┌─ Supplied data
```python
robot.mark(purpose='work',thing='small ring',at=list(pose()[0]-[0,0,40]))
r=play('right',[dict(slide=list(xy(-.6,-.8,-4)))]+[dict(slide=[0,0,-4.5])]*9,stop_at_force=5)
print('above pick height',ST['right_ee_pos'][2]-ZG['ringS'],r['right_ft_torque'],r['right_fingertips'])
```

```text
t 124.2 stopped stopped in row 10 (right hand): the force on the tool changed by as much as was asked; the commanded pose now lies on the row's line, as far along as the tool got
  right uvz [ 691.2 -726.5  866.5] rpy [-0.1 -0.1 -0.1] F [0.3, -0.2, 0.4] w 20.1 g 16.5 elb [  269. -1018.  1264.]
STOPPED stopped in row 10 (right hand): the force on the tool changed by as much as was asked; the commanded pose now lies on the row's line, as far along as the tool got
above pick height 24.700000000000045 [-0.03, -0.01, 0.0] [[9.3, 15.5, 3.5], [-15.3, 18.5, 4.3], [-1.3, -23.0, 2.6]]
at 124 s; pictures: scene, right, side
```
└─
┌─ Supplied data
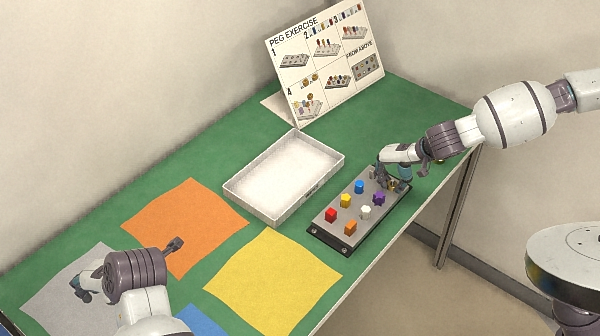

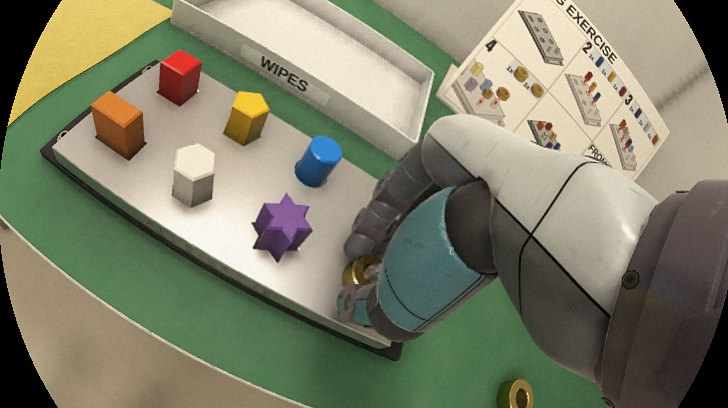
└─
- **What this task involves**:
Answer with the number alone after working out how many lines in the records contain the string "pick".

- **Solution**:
2